Board of Public Works approves funding for clean water, Chesapeake Bay
Media contact: Jay Apperson
Board of Public Works approves funding for clean water and the Chesapeake Bay
Grants and loans will reduce pollution, improve wastewater and drinking water infrastructure; Bay Restoration Funding to help pay for Baltimore City sewage repairs required by consent decree
BALTIMORE (August 17, 2016) – The Maryland Board of Public Works approved more than $22 million in grants and loans today to reduce pollution, improve water quality and provide safe drinking water. The Board is composed of Governor Larry Hogan, Treasurer Nancy K. Kopp and Comptroller Peter Franchot. Lieutenant Governor Boyd Rutherford represented Governor Hogan at today’s meeting.
“These are smart investments to protect public health and prevent water pollution in Maryland communities and the Chesapeake Bay. The Maryland Department of the Environment thanks Governor Hogan and Lieutenant Governor Rutherford for their leadership on this environmental priority,” said Maryland Secretary of the Environment Ben Grumbles. “We said we would support Baltimore City’s work to stop sewage overflows to meet the requirements of our consent decree, and for the first time since a change in the law in 2015 we are providing state Bay Restoration Fund grants to help pay for these critical improvements. We will continue to push aggressively for environmental progress and public accountability while looking for ways to help provide financial assistance.”
The following projects were approved today:
Baltimore City multiple sewershed projects — Baltimore City
Bay Restoration Fund grants totaling $20,582,734 to Baltimore City will help fund a continuation of Baltimore City’s efforts to prevent sanitary sewer overflows as required by a consent decree initiated by the Maryland Department of the Environment and the U.S. Environmental Protection Agency. The projects entail the planning, design and construction of improvements to the existing Baltimore City sanitary sewer infrastructure in the Patapsco, Herring Run, and Lower Level sewersheds. Baltimore City, Baltimore County and Anne Arundel County share the cost of some of the projects because they share the sewer infrastructure. This is the first time that Bay Restoration Fund money has been used for this purpose since a change in the law in 2015 allowed this use.

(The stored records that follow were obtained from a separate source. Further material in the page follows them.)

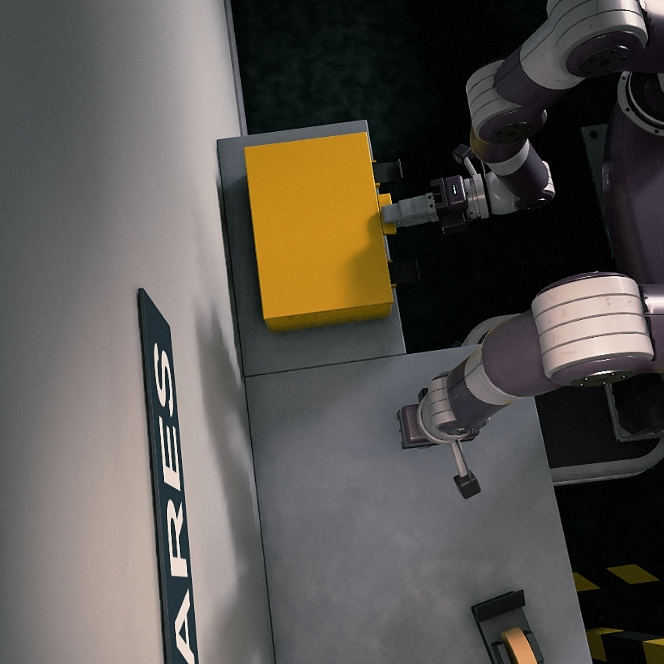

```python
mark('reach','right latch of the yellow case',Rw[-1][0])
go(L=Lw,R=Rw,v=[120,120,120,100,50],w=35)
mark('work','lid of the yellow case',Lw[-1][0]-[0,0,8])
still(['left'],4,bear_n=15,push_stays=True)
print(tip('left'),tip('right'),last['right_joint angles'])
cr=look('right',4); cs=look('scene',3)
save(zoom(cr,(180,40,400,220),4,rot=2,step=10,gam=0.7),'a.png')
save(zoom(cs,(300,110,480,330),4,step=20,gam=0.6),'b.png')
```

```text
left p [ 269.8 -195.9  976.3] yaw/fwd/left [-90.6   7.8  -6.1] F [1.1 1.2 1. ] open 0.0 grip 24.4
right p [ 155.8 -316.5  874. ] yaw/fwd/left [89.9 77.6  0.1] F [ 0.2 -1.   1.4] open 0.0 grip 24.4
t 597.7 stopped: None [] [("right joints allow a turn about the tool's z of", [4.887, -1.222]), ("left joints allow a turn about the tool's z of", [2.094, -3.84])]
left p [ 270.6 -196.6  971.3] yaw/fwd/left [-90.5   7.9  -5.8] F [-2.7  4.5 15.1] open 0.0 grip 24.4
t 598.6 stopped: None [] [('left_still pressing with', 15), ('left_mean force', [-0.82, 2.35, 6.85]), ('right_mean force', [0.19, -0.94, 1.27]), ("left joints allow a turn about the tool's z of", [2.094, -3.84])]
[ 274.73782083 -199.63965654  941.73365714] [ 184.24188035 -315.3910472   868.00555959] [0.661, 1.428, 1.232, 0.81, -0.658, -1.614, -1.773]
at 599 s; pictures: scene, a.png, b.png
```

The Department of the Environment and its federal partners have reached an agreement with Baltimore City – a proposed modification of a 2002 consent decree – to greatly reduce the amount of sewage that overflows in the city within less than five years.
Lonaconing Water Station Run and Potomac Hollow Waterline Extension – Allegany County
Funding of $1,399,360 – a $699,680 Drinking Water State Revolving Loan Fund loan and a $699,680 grant in the form of loan forgiveness from the Drinking Water State Revolving Loan Fund – to the Town of Lonaconing will help fund the Lonaconing Water Station Run and Potomac Hollow Waterline Ext. project. The project will extend water service along Water Station Run Road and Bluebaugh Road to provide drinking water to about 32 customers. A pump station is required due to the installation of additional waterlines.
Creek Road Water Distribution project — Allegany County
A $300,000 Drinking Water State Revolving Loan grant to Allegany County will help fund the Creek Road Water Distribution Project. The project entails the connection to the City of Cumberland’s water supply system and the construction of water distribution lines to provide reliable water service and fire protection to about 50 homes now served by small and antiquated distribution lines with several major leaks. The new system will be operated and maintained by Allegany County.